On the other hand, given Gordon, Webb, and Wolpert’s example, I’m confident we still don’t know the answer to Schuster’s challenge from 150 years ago to describe the shape of a bell by the sound it makes.
And even if we someday can do a bell, it will be a long time before we understand how Wing can make this song using only his voice.
[1] Just this week, the federal government froze all research grants to UCLA. Once again, people are being bludgeoned by the power of the US government to make a political point.
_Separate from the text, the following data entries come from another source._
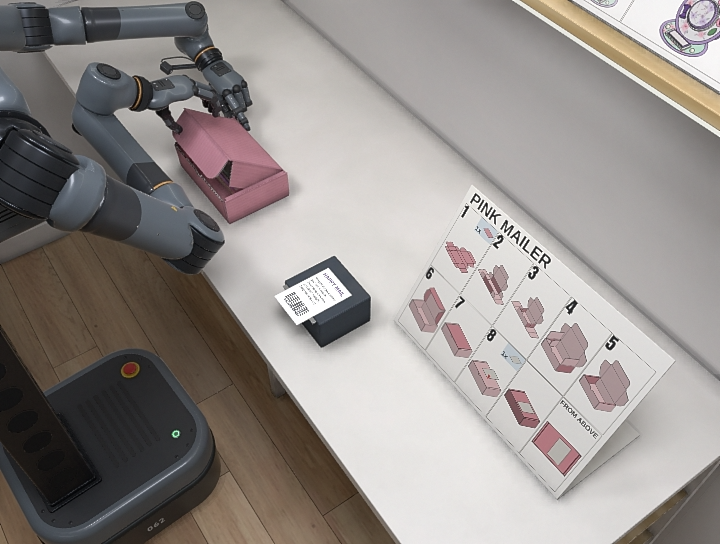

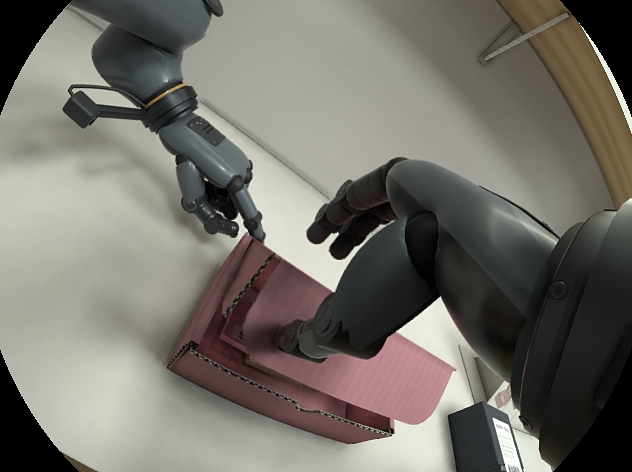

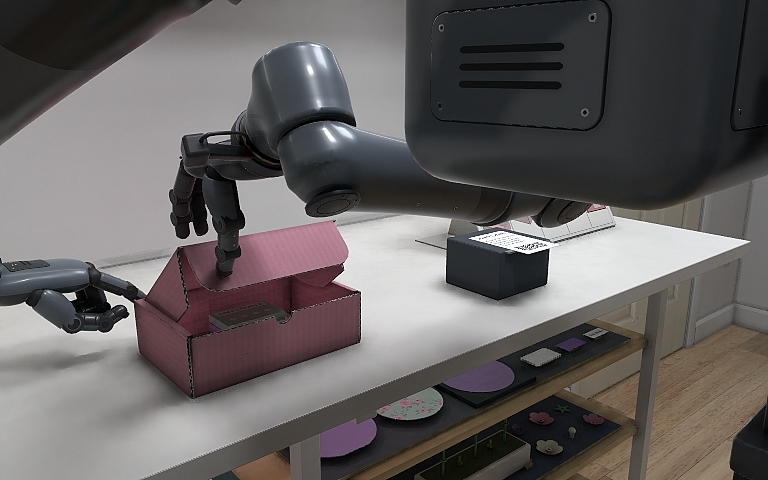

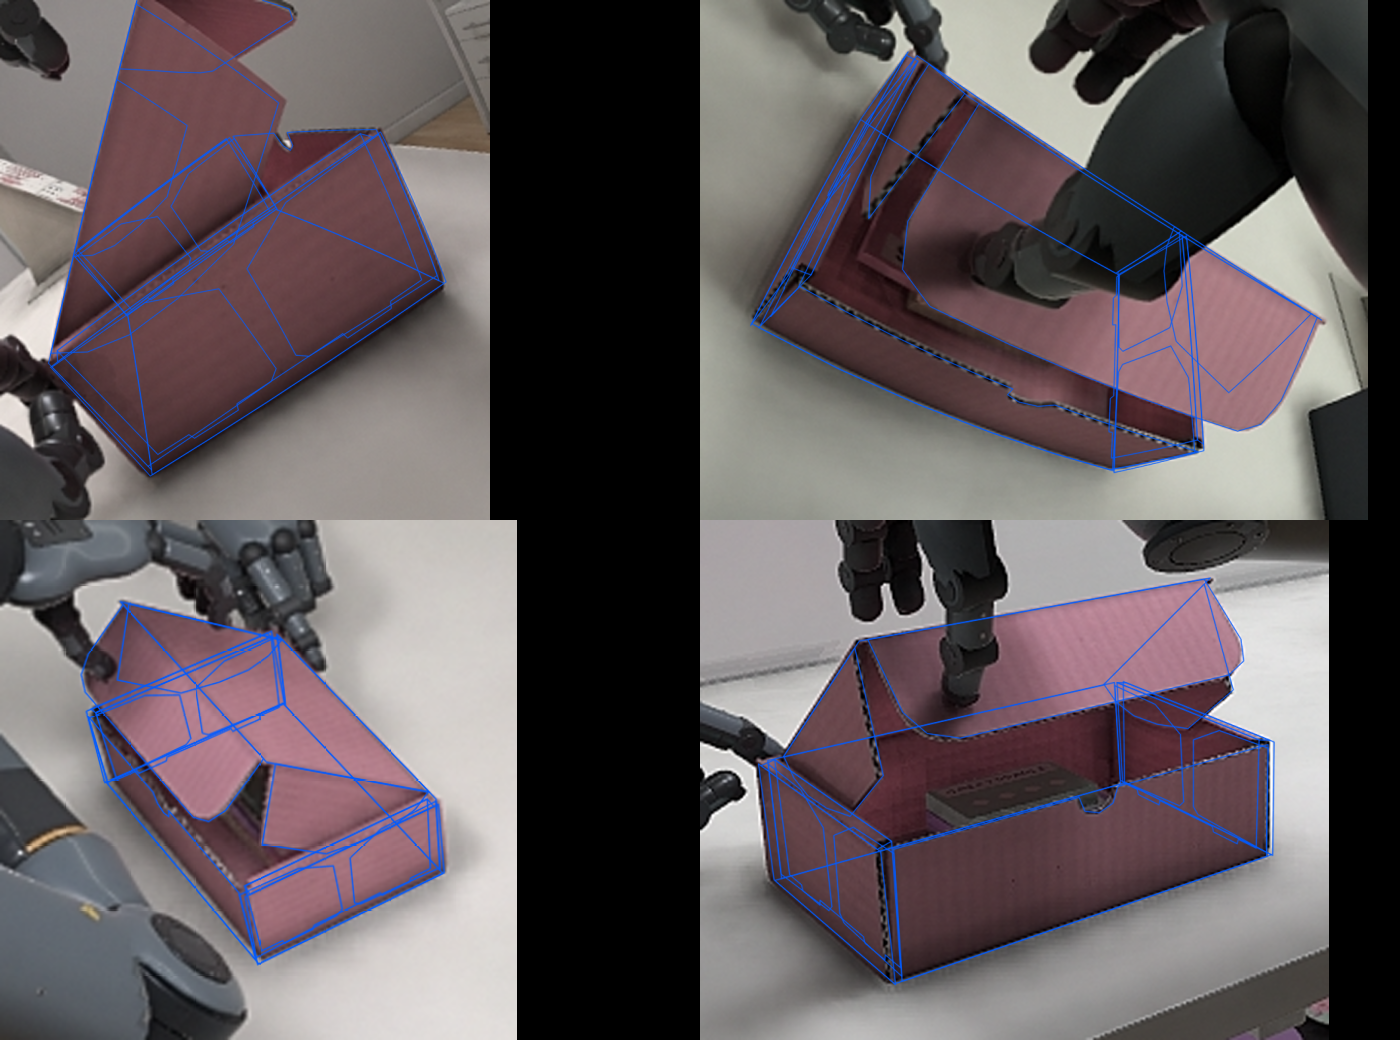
Needless to say, the research and researchers hurt by the freeze have little or nothing to do with the politics involved.
This freeze was especially upsetting for me as it included the funding of the Institute for Pure and Applied Mathematics (IPAM). In mathematics, getting together to talk mathematics with others at the cutting edge is essential. IPAM hosts conferences and workshops that are highly impactful. I attended an IPAM workshop in January 2024, where I learned new techniques that are now central to my graduate student’s PhD thesis research. These sorts of events are also an important opportunity for young mathematicians to learn about both their field and their community. I met a number of grad students and postdocs at the IPAM meeting, and might not have known about them otherwise.
The loss of IPAM is a significant blow to mathematics. Even if the freeze is temporary, the damage will quickly accumulate as new ideas die on the vine and young careers are stunted.
[2] Charles Brooks makes amazing photos of the inside of musical instruments. Image borrowed from this article.
[3] This is the same Buffon of Buffon’s needle and noodle fame. We touched on them here at 3QD.
[4] Image borrowed from here.
[5] If you’d like to know more about where these two triangles came from, I recommend this blog post to you. The author explains that you can travel through the “space” of triangles in a way that preserves area and perimeter, and how to use this point of view to find examples like the one above (that I borrowed from the blog post, of course!). If you are interested in thinking about all triangles as a world to be explored, we touched upon this idea some years ago at 3QD.
[6] This paper provides the technical details, if you’d like to see the gory details.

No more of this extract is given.